- Born: Jaime Martín James June 22, 1994 (age 31)
- Origin: Buenos Aires, Argentina
- Occupations: Performing musician, songwriter, producer, DJ, actor
- Years active: 2016–present

= Louta (musician) =

Argentine musician (born 1994)

Jaime Martín James (born June 22, 1994), better known as Louta (stylized as LOUTA), is an Argentine performing musician, producer, songwriter, disc-jockey and actor. He has released three studio albums and received a Gardel Award nomination and a Latin Grammy Award nomination.

He played the role of “Gaston” in Society of the Snow, a 2024 Spanish film, and Spain's entry to the Academy Awards for best international feature film.

==Career==
James was born on June 22, 1994, his mother, Ana Frenkel, is a dancer and his father, Diqui James, is the founder of the theatre companies De la Guarda and Fuerza Bruta.
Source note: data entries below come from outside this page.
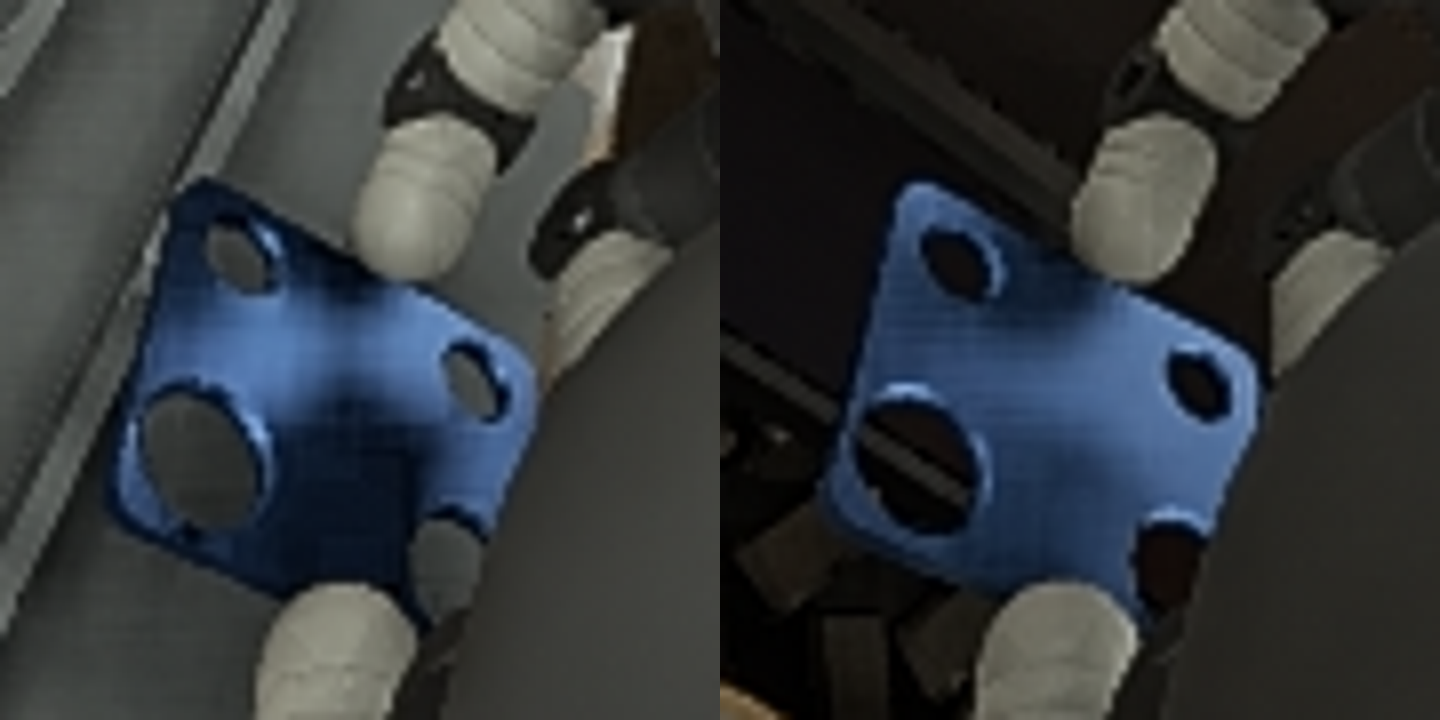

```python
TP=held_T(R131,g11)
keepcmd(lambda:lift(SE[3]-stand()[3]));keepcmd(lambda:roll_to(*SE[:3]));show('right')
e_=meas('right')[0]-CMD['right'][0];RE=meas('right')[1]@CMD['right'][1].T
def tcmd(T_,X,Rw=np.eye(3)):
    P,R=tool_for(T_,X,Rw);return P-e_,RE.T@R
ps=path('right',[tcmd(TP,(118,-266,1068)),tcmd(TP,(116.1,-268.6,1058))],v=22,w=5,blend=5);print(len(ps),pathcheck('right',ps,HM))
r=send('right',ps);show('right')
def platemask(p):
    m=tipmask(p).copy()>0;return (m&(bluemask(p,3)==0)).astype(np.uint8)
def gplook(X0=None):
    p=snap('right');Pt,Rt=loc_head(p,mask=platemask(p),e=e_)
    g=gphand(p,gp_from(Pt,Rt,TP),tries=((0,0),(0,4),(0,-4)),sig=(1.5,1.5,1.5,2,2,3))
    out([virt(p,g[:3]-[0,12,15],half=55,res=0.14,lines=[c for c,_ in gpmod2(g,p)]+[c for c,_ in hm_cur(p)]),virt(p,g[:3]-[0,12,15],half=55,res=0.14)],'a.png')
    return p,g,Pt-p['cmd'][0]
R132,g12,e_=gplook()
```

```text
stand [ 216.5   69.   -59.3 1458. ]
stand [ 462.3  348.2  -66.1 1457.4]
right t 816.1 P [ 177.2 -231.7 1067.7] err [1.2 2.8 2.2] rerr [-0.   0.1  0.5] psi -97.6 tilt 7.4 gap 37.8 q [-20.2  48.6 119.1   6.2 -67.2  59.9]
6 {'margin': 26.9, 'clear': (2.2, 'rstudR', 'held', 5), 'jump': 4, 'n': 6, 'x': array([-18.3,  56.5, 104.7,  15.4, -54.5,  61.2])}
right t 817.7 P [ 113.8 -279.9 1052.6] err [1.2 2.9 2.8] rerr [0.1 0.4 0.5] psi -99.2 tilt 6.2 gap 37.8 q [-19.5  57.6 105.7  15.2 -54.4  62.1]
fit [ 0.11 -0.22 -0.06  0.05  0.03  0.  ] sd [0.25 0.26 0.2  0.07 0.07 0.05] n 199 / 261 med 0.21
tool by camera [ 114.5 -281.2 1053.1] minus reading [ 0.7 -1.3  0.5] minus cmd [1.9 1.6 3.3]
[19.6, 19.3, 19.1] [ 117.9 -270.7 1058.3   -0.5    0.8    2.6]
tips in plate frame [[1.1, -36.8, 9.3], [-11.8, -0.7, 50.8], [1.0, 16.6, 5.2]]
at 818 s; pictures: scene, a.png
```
After finishing high school, James went on a trip to Europe after feeling "particularly hopeless with everything", coming back to Argentina with the decision to "release an album in 2016". According to him, the name "Louta" does not have any meaning, instead it follows the format of the name of a brand, with a short but recognizable word as a name.

In 2016, he released his debut studio album, the self titled LOUTA, the project led him to perform at Lollapalooza Argentina in 2017 and to support the Canadian instrumental music group BadBadNotGood in one of their performances at the Niceto Club in Buenos Aires. On October 12, 2018, he released his second album, ENCHASTRE through Sony Music, it was produced by James himself alongside Nico Cotton, Timoteo Padilla, Roque Ferrari and Tomás Susevich, mastered by Mike Bozzi and featured Argentine singers Marilina Bertoldi and Zoe Gotusso as guest singers.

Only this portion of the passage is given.